I don't view this as taking any responsibility from the author. I think computing the accessible info is going to remain their responsibility (and in some cases where possible, a library). I mainly want to get to the point where if an author has the accessibility information, they can publish and it will be displayed. For alt, @blois has added the API already, and I want to acknowledge the metadata it in the frontends.

I think the one Jupyter-specific point is that all of our displayed images actually do come with text representations in the text/plain output. So a potential default implementation is to use the text/plain representation as alt text (in the absence of other explicit alt text). However, this is a representation of the displayed object, not the displayed image, so might be worse than not having alt text. I don't know enough about the relevant topics to say if that's good or not.

i personally would choose trying to extend the schema.
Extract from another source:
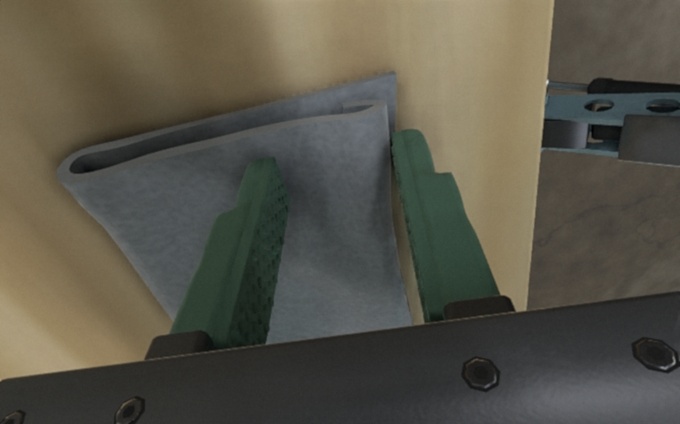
To be clear, do you mean adding to the existing nbformat schema, or defining an extended "accessible notebooks" schema, which derives from the existing one?

How is this for a proposal:

  • define an "accessible notebook" schema. Perhaps its origin/development should be in jupyter/accessibility, or nbconvert-a11y
  • start the new schema which extends the notebook schema and starts with a definition for the alt field in metadata
  • add the schema to https://github.com/jupyter/schema
  • support alt metadata in frontends as a first step

then we have a place to advance the accessible outputs schema going forward, owned by the experts in the area, and are starting with the low-hanging fruit of handling the alt metadata @blois has already added in ipykernel. How many of these things does nbconvert-a11y already do?
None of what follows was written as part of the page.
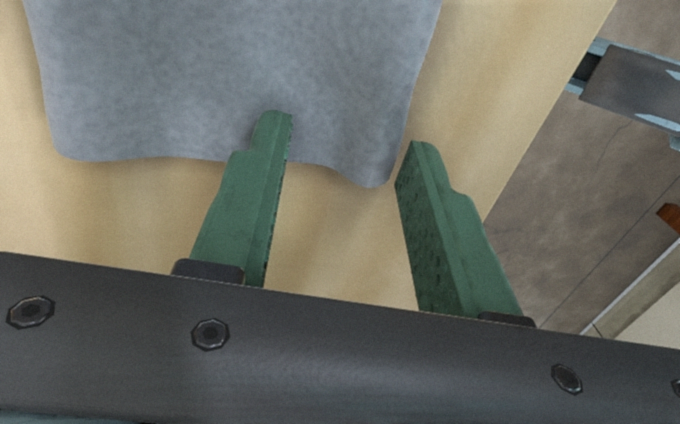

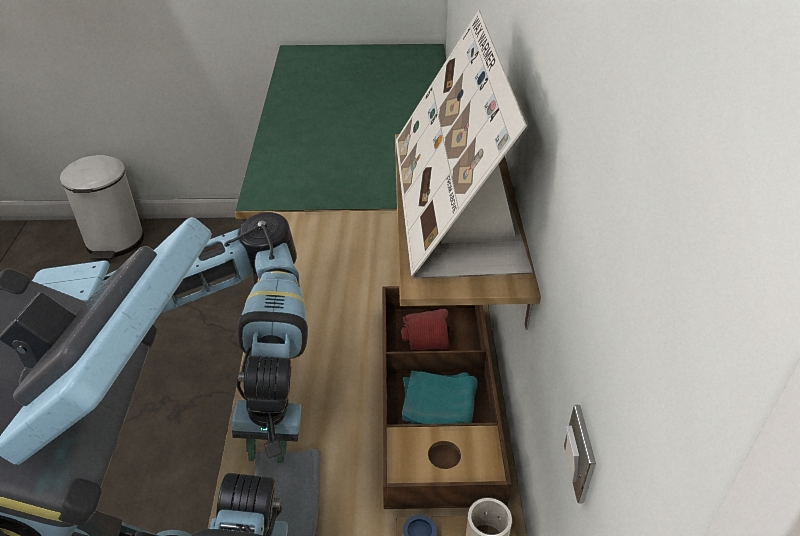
My original plan was just the last bullet point, but it seems like having a dedicated place to grow more of these metadata definitions can facilitate things going forward.
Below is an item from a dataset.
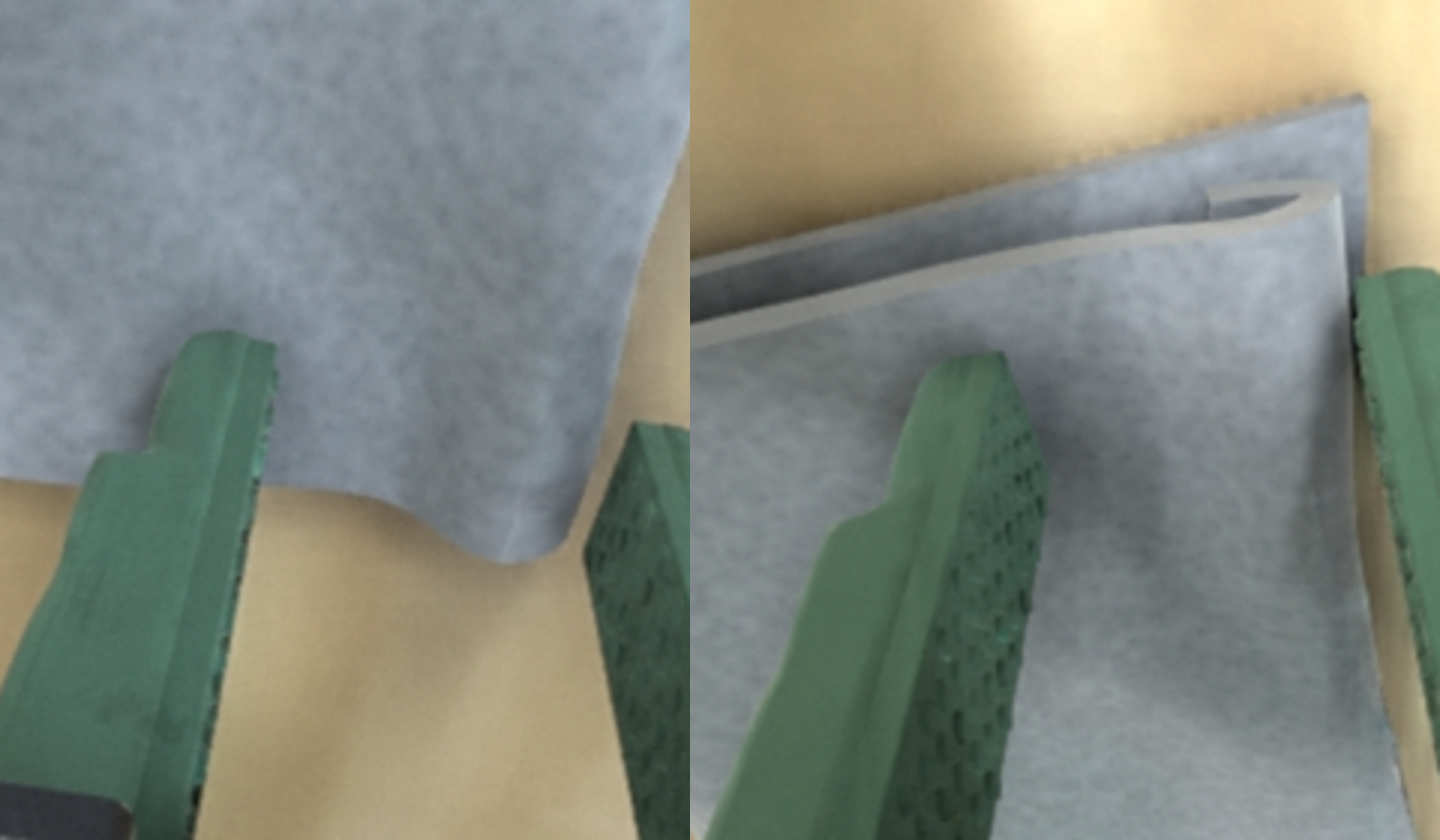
  • advantage of separate schema: accessibility work can proceed without being slowed down by Jupyter as a whole
  • disadvantage: by not being in base nbformat, risks less uptake by implementations and perception of reduced importance

i'd really love for this to be more explicit, it is still implicit.

I agree. In this context, I mean it mostly in terms of naming fields, e.g. when we need to pick our own key for "text that can be substituted for an image," we use alt because HTML defines it. As much as possible, I like to appeal to authority in naming things, so when folks know one thing, they know both. I'd defer to the accessibility team on what standards and fields those should reference.

we should have assistive notebook representations that generated tagged pdf

This is where things go way beyond my understanding, but presumably will inform the schema development. How much can an accessible PDF be generated from what is assumed to be already accessible HTML? Or is this only feasible with higher-level structured representations of an image and metadata?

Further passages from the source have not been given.